What I liked best about this book was Peace's work toward making the reader see that her situation is affected by her thoughts. All good and bad behaviour is motivated by good and bad thoughts. Working toward changing sinful thoughts into godly thoughts is the first step in becoming an excellent wife. It is our jobs as wives to have the mind of Christ; our thoughts will reflect that, and our actions will follow suit.

Here is an example. One of the chapters discusses handling anger. Peace provides a chart (page 213 of the revised and expanded edition) demonstrating the contrast between anger producing thoughts and gentle response producing thoughts. Underneath the left column, anger producing thoughts: "This makes me mad. I wish he would hurry up. I've got things to do!" The gentle response: "Thank you Lord for the delay. I would like to finish my work in time, but I want you to be glorified whether I finish or not." Another example, "How dare he snap at me when he walks in the door from work?

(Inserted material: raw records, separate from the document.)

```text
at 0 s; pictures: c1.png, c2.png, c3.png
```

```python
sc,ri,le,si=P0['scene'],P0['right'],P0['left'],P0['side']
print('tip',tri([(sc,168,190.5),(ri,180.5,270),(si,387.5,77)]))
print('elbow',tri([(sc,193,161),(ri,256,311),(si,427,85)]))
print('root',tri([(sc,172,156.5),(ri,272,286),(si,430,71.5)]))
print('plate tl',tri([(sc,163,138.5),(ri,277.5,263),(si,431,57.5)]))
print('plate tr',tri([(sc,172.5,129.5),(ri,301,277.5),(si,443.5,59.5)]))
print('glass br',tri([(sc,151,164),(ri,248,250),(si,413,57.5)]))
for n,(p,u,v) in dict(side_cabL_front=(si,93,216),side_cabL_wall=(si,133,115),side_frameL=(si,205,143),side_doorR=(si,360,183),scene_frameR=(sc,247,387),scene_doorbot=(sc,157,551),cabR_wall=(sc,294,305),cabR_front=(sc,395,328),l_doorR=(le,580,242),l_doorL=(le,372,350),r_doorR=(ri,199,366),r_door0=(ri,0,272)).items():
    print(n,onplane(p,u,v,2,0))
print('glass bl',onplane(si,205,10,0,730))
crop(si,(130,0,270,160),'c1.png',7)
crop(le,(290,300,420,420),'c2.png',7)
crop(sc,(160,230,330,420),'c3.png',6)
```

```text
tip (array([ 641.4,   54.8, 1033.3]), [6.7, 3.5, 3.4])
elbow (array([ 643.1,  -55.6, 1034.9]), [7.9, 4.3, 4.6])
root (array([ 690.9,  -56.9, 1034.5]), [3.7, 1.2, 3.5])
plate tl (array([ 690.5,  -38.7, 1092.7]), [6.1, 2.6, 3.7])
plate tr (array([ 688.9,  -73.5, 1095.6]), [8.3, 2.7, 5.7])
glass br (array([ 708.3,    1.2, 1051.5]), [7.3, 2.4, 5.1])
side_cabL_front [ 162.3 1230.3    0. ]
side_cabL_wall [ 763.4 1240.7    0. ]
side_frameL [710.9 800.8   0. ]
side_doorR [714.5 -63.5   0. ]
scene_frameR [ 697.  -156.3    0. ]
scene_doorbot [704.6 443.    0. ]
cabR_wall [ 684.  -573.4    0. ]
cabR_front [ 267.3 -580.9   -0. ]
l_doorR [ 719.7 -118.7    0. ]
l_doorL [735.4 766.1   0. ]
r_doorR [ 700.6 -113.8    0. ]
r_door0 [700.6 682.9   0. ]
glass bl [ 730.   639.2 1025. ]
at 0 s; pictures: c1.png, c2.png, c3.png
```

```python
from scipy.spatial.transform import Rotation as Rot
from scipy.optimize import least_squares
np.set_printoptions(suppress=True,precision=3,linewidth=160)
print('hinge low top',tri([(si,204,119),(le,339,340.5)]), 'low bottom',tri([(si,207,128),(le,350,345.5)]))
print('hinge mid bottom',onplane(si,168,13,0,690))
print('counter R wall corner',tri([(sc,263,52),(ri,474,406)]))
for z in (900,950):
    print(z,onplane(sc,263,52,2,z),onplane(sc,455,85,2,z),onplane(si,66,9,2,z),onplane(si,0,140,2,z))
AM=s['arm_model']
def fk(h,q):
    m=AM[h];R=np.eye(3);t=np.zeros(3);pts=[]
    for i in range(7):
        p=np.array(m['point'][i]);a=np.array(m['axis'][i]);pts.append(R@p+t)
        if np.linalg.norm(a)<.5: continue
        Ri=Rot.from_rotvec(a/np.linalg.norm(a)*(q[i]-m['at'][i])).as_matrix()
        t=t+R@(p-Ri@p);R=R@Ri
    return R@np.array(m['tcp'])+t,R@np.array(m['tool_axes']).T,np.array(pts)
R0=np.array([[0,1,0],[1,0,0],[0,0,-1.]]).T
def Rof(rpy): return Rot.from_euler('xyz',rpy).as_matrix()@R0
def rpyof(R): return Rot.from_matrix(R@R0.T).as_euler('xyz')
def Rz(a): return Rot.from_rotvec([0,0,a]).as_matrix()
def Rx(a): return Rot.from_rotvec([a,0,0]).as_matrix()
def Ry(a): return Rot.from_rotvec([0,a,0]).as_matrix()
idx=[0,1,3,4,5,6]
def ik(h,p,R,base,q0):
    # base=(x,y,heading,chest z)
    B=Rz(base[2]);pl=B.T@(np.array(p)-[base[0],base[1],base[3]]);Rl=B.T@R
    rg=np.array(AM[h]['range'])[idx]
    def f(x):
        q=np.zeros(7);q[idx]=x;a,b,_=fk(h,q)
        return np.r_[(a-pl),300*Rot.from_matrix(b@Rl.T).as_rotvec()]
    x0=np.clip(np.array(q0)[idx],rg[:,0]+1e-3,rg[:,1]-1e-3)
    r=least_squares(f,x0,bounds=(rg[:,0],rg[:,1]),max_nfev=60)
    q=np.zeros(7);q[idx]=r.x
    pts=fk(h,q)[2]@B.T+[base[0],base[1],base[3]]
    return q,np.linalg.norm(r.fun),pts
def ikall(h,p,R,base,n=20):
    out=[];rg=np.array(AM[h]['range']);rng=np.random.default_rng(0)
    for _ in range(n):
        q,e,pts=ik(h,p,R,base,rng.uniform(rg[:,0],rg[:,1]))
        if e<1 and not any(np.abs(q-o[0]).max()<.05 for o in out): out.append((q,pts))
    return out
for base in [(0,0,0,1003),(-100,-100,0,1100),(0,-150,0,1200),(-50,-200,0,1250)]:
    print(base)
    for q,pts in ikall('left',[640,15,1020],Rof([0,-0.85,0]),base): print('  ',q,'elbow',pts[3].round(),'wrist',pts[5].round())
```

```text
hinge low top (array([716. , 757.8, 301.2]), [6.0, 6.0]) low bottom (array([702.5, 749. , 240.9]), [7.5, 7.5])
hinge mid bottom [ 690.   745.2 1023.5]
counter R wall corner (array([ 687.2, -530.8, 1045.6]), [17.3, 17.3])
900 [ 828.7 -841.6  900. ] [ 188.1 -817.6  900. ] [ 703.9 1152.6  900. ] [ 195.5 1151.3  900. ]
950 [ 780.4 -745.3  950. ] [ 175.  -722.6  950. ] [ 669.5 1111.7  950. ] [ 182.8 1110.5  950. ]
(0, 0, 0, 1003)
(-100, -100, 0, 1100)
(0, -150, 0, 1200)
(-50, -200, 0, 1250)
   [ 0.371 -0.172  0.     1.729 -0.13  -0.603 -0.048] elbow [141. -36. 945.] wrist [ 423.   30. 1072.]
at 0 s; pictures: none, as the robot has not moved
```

He's not the only one who has had a rough day" produces anger. The gentle response: "He doesn't usually snap at me like that. I wonder if he has had a difficult day at work or if he has a headache. What can I do to help him?"

I'm sure a lot of women would think that the gentle responses given in these examples are something out of "Leave it to Beaver." They might think that the wife would be better to stick a "door mat" sign on her forehead. Well, whatever. The bottom line is that the godly response is to esteem others better, to be loving, to give the benefit of the doubt. The bottom line is that the wife must first and foremost please Christ. If she can't do that, she will struggle to be a good wife.

I also liked Peace's discussion about showing love and avoiding bitterness. She provides again some contrasting ways of thinking, bitter thoughts contrasted with kind, tender-hearted, and forgiving thoughts (page 94). Here is an example: "I can't believe what he has done to me!" is contrasted with "What he has done is difficult but God will give me the grace to get through it (I Corinthians 10:13)" "I'll show him what it is like," is contrasted with "I'll give him a blessing instead (1 Peter 3:)" "God understands that I can't take this," is bitter, while "God will give me the wisdom and grace to hang in there (James 1:5)" is a better response.

Very often, we get caught up in wrong thinking. We don't even realize it. Because we don't realize it, we falsely believe that it is the other person's problem, and it is something he must correct. Peace shows quite well that in our marriages, correcting our own sinful thinking is the place to begin. Make no mistake, she does go into the right of a woman to go to her husband (biblically, of course) and deal with issues she has with him. However, she stresses time and again that we must first confront our attitudes before we do this.

I think this book is a must-read for young women, even teenage girls. Do our young teenager daughter have any idea of what marriage really entails? How well do we prepare them? Ultimately, the way a woman loves and treats her husband hinges upon how she loves and obeys Jesus Christ. Her relationship with Christ is the model for all other relationships. If we put our husbands in the place of Christ, and look to them as our ultimate source of meaning, then we are disobeying. Put Christ at the centre of our lives, and it becomes much easier to deal with other relationships. I found that many of the principles in this book would be applicable to all relationships.

This is not to say that following the biblical pattern for an excellent wife is easy. It is not easy. It demands all of our dependence upon God. We can't do it on our own, because we are not programmed for selfless behaviour. The only way we can do it is through the power of Christ.